Поля, тоже удивленная стуком, распахнула дверь и сразу стала кутаться в шаль – морозный воздух клубами повалил в избу. В полутьме, в дальнем углу сенок, будто боясь, что его могут ударить распахнувшейся дверью, стоял незнакомый мужчина в шинели, в кирзовых сапогах, с котомкой за плечами.
– Вы к нам? – спросила Поля.
– Есть кто дома? – глухим, осипшим голосом спросил незнакомый.
– Мама дома, – ответила Поля. – Да вы проходите – холод в дом идет…
Незнакомец, потоптавшись на месте, неуверенно шагнул вперед, стащив с головы обтрепанную шапчонку. Здороваться он не поздоровался, просто стоял у порога с непокрытой головой.

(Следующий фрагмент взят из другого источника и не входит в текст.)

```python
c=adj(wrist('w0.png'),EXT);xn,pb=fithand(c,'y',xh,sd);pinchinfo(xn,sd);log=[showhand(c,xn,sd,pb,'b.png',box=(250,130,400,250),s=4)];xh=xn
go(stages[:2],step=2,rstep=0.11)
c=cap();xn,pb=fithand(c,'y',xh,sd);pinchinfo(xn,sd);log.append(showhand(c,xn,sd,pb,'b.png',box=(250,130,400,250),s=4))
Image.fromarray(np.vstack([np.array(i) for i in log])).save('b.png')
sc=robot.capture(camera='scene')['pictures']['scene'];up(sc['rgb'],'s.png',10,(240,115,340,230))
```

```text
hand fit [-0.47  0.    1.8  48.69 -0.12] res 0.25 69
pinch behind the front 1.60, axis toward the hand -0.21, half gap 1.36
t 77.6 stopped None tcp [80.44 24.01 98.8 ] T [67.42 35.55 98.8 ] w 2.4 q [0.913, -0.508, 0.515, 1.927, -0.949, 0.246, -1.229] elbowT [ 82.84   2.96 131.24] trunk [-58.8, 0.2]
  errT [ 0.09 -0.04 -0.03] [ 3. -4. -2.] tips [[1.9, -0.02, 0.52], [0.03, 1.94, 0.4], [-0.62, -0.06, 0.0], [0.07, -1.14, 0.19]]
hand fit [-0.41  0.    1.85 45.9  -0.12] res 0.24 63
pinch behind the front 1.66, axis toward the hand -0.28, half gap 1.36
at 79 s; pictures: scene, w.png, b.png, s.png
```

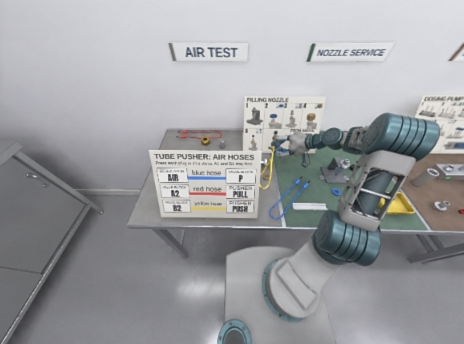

Варвара, вылетевшая из кухни с пирогом на блюде, мельком взглянула на вошедшего, поставила пирог на стол, отерла руки о фартук и только потом сказала:
– Здравствуйте. Вы к кому?
Незнакомец какое-то время помолчал, пристально вглядываясь в хозяйку, затем произнес:
– Не узнаешь, Варвара? – Голос у мужчины звучал надсадно, глаза были вылинявшие, тусклые, на впалых щеках густо серебрилась щетина.
– Что-то не признаю… – неуверенно проговорила Варвара, но в сердце ее вдруг толкнулся жар – так и окатило его волнением. – Постой, постой… – Ноги у Варвары ослабли, рукой она поискала сзади табуретку, присела на краешек. – Господи, что же это… неужто Авдей?..
Кивнув, он опустил голову, словно почувствовав за собой страшную вину.
Варвара наконец собралась с силами, поднялась с табуретки и бросилась было к Авдею, но ноги подвели ее, подкосились, так что Варвара, наверное, упала бы, если бы Авдей не шагнул навстречу, не подхватил ее. Варвара припала к его шинели, насквозь пропахшей мужским терпким потом и табаком, но руками не обвила его шею, не обняла, а как-то неудобно сложила их лодочкой и так вот и ткнулась Авдею в грудь. А он не то чтобы обнял Варвару, он просто поддерживал ее, чтоб она не свалилась, и спросил глухо:
– А Катя где? Живая?
– А ты и не знаешь, Господи… Давно еще, в сорок четвертом, померла Катерина. От тоски по тебе и померла… А уж после победы и дед Сергий…
Авдей не сразу отозвался на Варварины слова, задумался над ними и только потом, без всякого вздоха, спокойно произнес:
– Так я и знал…
Варвара вдруг встрепенулась (странно, с Авдеем они даже не расцеловались – то ли растерялись оба, то ли так уж все скомканно, неожиданно произошло, что и не поймешь, как сделать надо было правильно), позвала Полю:
– Поля, подойди к нам……
Но Поля не двигалась с места, стояла словно оглушенная.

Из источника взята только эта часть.